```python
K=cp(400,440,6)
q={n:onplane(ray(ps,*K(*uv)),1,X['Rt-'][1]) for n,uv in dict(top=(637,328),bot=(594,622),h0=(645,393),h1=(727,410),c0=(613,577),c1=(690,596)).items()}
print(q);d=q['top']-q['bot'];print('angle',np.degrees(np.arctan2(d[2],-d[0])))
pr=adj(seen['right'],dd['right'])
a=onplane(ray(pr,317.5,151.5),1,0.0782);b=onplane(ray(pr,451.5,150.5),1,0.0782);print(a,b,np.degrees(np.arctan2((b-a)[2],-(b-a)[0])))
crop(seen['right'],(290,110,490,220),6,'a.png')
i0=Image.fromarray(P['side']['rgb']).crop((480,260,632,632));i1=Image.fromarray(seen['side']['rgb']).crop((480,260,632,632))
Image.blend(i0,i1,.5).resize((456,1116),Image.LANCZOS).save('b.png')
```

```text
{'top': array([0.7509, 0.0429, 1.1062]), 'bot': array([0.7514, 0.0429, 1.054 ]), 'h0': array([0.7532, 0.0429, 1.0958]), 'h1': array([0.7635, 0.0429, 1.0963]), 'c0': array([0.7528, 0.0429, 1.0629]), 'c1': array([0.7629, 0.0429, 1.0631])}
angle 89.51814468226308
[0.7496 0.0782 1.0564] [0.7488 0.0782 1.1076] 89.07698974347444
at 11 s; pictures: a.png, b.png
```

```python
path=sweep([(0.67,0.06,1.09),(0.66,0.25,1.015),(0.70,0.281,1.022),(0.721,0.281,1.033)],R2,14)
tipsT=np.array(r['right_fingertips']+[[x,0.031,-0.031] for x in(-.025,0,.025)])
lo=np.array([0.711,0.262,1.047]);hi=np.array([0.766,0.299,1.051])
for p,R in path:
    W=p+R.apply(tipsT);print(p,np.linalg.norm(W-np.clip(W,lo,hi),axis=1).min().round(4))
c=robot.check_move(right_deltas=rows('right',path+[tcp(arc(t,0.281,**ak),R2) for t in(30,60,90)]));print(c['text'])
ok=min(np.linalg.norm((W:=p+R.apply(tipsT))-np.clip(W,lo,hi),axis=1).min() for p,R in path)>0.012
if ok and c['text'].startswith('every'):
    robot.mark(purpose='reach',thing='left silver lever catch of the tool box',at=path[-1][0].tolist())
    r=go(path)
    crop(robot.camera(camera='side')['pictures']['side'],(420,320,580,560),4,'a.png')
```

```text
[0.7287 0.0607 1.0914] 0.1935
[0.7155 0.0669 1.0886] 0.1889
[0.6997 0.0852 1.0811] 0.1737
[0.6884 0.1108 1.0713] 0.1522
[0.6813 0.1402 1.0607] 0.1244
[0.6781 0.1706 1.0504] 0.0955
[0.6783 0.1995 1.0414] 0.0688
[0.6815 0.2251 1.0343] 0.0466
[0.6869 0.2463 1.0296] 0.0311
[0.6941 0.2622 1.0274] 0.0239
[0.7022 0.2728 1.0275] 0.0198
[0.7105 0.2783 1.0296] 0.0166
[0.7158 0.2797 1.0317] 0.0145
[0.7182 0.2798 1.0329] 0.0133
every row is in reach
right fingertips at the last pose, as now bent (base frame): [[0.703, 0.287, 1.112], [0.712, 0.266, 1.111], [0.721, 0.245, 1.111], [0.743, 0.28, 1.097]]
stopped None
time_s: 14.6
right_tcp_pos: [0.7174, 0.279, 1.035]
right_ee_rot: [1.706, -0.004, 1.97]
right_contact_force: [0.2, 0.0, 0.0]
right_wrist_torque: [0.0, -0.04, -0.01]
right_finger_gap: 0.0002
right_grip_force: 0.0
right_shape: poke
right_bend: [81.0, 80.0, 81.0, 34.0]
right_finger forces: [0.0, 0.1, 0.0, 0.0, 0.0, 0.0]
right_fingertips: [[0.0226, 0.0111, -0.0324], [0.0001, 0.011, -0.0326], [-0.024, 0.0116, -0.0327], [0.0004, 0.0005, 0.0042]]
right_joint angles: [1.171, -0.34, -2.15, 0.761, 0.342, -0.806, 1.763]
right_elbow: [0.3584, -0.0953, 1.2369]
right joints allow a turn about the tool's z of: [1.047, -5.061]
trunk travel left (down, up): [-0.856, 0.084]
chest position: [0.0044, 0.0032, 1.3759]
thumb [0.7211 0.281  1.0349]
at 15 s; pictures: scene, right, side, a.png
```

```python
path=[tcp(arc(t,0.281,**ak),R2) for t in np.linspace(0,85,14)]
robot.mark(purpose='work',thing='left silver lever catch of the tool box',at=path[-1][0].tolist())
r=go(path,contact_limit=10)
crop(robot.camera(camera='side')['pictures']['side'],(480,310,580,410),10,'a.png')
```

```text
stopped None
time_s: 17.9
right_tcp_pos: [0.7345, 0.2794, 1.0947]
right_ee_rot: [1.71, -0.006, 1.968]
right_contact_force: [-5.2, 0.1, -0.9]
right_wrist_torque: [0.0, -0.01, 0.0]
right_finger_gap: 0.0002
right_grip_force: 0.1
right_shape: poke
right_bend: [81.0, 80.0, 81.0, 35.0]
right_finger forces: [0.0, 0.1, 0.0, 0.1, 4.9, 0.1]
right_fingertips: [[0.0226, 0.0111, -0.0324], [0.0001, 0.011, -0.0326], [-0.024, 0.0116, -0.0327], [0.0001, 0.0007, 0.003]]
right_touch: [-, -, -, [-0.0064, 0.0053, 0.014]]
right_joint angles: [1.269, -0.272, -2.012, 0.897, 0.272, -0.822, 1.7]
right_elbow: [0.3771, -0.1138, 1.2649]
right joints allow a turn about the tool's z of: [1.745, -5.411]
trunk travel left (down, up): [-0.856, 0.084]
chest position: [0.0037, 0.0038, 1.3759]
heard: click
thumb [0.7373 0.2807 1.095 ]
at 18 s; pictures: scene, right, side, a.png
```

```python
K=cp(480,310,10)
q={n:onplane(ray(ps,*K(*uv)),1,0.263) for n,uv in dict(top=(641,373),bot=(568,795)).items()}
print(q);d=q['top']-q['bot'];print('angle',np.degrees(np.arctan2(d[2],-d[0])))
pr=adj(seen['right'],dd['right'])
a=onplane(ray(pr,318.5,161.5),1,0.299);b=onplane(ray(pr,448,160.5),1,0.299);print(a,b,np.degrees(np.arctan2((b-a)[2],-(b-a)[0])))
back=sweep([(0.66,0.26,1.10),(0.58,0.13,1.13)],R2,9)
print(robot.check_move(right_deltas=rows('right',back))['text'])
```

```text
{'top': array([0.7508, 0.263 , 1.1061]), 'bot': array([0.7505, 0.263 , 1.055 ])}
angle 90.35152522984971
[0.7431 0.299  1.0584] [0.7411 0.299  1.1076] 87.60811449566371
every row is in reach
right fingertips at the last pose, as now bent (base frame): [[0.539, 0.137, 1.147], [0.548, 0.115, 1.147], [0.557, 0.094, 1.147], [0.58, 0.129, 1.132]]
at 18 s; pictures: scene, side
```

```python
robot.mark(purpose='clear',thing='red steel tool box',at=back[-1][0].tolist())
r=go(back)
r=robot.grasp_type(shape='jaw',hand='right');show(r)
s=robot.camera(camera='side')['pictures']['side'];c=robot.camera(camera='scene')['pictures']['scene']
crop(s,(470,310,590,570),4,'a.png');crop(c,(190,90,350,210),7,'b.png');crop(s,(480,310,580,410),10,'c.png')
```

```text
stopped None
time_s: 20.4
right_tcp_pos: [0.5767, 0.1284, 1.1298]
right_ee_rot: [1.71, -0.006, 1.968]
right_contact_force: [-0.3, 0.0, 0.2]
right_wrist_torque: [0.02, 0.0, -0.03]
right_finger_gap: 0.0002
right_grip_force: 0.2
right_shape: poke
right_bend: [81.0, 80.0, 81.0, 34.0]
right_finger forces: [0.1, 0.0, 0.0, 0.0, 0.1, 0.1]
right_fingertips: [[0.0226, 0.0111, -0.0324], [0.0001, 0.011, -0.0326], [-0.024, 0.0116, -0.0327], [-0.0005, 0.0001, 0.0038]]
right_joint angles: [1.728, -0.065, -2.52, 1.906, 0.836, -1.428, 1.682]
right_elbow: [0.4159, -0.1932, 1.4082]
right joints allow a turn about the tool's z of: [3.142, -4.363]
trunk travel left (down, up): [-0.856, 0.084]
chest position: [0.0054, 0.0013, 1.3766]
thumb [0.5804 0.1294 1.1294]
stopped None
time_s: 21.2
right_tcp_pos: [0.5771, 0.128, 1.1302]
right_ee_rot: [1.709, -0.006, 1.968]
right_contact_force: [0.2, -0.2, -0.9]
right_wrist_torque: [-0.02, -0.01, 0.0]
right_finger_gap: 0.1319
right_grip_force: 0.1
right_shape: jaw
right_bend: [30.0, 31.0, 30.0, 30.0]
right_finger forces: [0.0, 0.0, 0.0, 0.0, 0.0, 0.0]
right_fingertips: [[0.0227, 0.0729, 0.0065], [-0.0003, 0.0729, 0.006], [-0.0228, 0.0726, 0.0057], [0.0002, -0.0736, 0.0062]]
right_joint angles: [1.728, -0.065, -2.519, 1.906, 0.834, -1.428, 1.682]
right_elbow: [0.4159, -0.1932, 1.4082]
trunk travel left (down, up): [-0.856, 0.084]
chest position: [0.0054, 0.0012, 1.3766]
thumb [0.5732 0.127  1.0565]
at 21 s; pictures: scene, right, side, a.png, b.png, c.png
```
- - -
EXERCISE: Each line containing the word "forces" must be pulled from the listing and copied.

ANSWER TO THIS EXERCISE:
right_finger forces: [0.0, 0.1, 0.0, 0.0, 0.0, 0.0]
right_finger forces: [0.0, 0.1, 0.0, 0.1, 4.9, 0.1]
right_finger forces: [0.1, 0.0, 0.0, 0.0, 0.1, 0.1]
right_finger forces: [0.0, 0.0, 0.0, 0.0, 0.0, 0.0]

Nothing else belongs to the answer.